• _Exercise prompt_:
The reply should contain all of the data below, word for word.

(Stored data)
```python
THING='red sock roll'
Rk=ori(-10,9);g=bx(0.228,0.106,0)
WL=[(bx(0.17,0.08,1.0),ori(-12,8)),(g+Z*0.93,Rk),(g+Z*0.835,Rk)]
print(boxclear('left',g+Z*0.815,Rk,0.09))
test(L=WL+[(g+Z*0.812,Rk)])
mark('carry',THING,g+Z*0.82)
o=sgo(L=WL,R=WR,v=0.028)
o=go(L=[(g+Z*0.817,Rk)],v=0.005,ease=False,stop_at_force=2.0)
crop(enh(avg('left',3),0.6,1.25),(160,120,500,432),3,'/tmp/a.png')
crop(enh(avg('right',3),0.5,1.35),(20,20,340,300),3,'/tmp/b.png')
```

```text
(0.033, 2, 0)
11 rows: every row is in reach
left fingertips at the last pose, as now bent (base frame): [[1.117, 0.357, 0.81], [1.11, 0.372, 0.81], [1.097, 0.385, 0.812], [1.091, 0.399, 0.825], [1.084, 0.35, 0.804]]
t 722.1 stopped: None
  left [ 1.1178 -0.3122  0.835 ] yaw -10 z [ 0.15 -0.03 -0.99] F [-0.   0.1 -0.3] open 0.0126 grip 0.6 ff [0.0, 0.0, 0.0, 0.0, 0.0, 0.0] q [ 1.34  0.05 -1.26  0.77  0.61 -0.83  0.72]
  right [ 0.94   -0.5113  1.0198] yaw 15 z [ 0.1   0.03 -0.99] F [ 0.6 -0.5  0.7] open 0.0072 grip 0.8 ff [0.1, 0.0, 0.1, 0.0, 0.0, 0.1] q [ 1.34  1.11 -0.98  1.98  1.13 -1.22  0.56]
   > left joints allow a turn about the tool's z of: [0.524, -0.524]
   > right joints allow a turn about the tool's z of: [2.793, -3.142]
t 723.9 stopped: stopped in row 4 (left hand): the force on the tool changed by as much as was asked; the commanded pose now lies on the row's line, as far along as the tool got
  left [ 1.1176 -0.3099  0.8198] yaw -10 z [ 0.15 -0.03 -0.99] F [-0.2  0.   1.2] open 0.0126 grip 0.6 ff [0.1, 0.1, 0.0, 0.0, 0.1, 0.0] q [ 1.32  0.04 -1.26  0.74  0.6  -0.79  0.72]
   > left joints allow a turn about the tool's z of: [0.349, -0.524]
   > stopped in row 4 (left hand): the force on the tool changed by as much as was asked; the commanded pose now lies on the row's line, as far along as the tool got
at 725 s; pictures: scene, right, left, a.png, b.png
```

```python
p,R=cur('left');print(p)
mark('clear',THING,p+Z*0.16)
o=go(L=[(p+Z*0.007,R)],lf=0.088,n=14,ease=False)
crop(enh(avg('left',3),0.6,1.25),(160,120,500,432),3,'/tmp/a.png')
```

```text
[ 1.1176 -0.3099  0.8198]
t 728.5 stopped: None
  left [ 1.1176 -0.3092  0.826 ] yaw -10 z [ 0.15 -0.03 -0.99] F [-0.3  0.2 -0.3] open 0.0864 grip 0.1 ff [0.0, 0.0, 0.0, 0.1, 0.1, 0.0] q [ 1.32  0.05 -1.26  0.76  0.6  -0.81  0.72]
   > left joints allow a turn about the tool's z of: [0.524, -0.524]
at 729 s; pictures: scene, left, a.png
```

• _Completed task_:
```python
THING='red sock roll'
Rk=ori(-10,9);g=bx(0.228,0.106,0)
WL=[(bx(0.17,0.08,1.0),ori(-12,8)),(g+Z*0.93,Rk),(g+Z*0.835,Rk)]
print(boxclear('left',g+Z*0.815,Rk,0.09))
test(L=WL+[(g+Z*0.812,Rk)])
mark('carry',THING,g+Z*0.82)
o=sgo(L=WL,R=WR,v=0.028)
o=go(L=[(g+Z*0.817,Rk)],v=0.005,ease=False,stop_at_force=2.0)
crop(enh(avg('left',3),0.6,1.25),(160,120,500,432),3,'/tmp/a.png')
crop(enh(avg('right',3),0.5,1.35),(20,20,340,300),3,'/tmp/b.png')
```

```text
(0.033, 2, 0)
11 rows: every row is in reach
left fingertips at the last pose, as now bent (base frame): [[1.117, 0.357, 0.81], [1.11, 0.372, 0.81], [1.097, 0.385, 0.812], [1.091, 0.399, 0.825], [1.084, 0.35, 0.804]]
t 722.1 stopped: None
  left [ 1.1178 -0.3122  0.835 ] yaw -10 z [ 0.15 -0.03 -0.99] F [-0.   0.1 -0.3] open 0.0126 grip 0.6 ff [0.0, 0.0, 0.0, 0.0, 0.0, 0.0] q [ 1.34  0.05 -1.26  0.77  0.61 -0.83  0.72]
  right [ 0.94   -0.5113  1.0198] yaw 15 z [ 0.1   0.03 -0.99] F [ 0.6 -0.5  0.7] open 0.0072 grip 0.8 ff [0.1, 0.0, 0.1, 0.0, 0.0, 0.1] q [ 1.34  1.11 -0.98  1.98  1.13 -1.22  0.56]
   > left joints allow a turn about the tool's z of: [0.524, -0.524]
   > right joints allow a turn about the tool's z of: [2.793, -3.142]
t 723.9 stopped: stopped in row 4 (left hand): the force on the tool changed by as much as was asked; the commanded pose now lies on the row's line, as far along as the tool got
  left [ 1.1176 -0.3099  0.8198] yaw -10 z [ 0.15 -0.03 -0.99] F [-0.2  0.   1.2] open 0.0126 grip 0.6 ff [0.1, 0.1, 0.0, 0.0, 0.1, 0.0] q [ 1.32  0.04 -1.26  0.74  0.6  -0.79  0.72]
   > left joints allow a turn about the tool's z of: [0.349, -0.524]
   > stopped in row 4 (left hand): the force on the tool changed by as much as was asked; the commanded pose now lies on the row's line, as far along as the tool got
at 725 s; pictures: scene, right, left, a.png, b.png
```

```python
p,R=cur('left');print(p)
mark('clear',THING,p+Z*0.16)
o=go(L=[(p+Z*0.007,R)],lf=0.088,n=14,ease=False)
crop(enh(avg('left',3),0.6,1.25),(160,120,500,432),3,'/tmp/a.png')
```

```text
[ 1.1176 -0.3099  0.8198]
t 728.5 stopped: None
  left [ 1.1176 -0.3092  0.826 ] yaw -10 z [ 0.15 -0.03 -0.99] F [-0.3  0.2 -0.3] open 0.0864 grip 0.1 ff [0.0, 0.0, 0.0, 0.1, 0.1, 0.0] q [ 1.32  0.05 -1.26  0.76  0.6  -0.81  0.72]
   > left joints allow a turn about the tool's z of: [0.524, -0.524]
at 729 s; pictures: scene, left, a.png
```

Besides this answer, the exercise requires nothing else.